Date of Award

6-18-2021

Publication Type

Master Thesis

Degree Name

M.Sc.

Department

Great Lakes Institute for Environmental Research

First Advisor

Aaron T. Fisk

Second Advisor

Graham D. Raby

Rights

info:eu-repo/semantics/openAccess

Abstract

There exists potential to better understand ecology through physiological measurements in fish. By bridging the gap between ecology and physiology we can better understand fish and the challenges they face in a changing climate. However, to do so we also need to be able to more successfully make physiological measurements in free-swimming fish. To examine the relationship between physiology and ecology in fish, I looked at two species, bowfin (Amia calva) and largemouth bass (Micropterus salmoides), two phylogenetically distant fish that share preferred habitat and prey but are physiologically very different. Fish were given heart rate loggers and after a 24-hour period of recovery were exposed to a stressor to collect an elevated heart rate before being sealed in respirometry chambers to collect oxygen consumption rate data simultaneously for the remainder of the trial.

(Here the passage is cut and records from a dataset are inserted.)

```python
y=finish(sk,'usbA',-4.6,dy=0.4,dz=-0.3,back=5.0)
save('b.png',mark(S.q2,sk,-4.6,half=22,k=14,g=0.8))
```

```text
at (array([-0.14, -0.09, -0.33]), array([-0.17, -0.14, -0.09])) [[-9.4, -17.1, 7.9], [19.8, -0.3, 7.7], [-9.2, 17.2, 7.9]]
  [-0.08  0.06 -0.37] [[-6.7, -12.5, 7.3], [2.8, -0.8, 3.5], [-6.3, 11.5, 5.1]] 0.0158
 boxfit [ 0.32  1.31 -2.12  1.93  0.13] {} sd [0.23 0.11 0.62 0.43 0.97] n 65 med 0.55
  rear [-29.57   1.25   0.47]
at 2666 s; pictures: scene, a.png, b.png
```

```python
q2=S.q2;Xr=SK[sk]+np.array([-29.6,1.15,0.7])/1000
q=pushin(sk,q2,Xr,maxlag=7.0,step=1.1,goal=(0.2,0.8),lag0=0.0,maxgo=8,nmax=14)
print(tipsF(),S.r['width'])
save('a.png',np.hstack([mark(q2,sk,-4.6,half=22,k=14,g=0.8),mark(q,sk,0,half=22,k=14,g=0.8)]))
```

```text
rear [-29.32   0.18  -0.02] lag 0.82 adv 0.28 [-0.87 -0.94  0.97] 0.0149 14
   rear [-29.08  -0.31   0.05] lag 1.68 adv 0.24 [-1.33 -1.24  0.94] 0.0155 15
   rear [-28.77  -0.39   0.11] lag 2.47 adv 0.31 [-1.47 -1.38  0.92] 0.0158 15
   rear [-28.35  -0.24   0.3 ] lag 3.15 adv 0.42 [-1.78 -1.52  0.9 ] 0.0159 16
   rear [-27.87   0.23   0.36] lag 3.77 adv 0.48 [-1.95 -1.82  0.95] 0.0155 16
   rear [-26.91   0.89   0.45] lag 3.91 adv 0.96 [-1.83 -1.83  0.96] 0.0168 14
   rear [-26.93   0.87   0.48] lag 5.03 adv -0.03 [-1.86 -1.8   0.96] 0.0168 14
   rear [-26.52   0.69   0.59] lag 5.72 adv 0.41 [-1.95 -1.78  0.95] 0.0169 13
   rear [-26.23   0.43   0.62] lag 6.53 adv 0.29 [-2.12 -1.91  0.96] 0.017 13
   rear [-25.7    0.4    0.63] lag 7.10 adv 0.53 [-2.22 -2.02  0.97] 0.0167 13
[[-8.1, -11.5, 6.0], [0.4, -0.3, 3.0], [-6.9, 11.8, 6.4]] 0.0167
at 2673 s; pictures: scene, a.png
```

Proceeding each trial, muscle and liver tissue samples were collected from each fish. Calibrations of heart and oxygen consumption rate data revealed a weak relationship between the two in largemouth bass which exhibited a greater range in heart rate than bowfin did. Tissue samples collected were run for δ13C and δ15N and all variables were controlled for mass before comparing isotopic values to metabolic rate. No relationships were found between isotopic data and metabolic rate in either species. However, all experiments here took place under a narrow range of conditions and therefore there is promise for future work should these relationships be further explored under a greater range of conditions. If we can establish stronger relationships between these techniques, we can increase the toolbox available for quantifying the role of fish in nature and our understanding of their ecology and physiology through direct field measurements.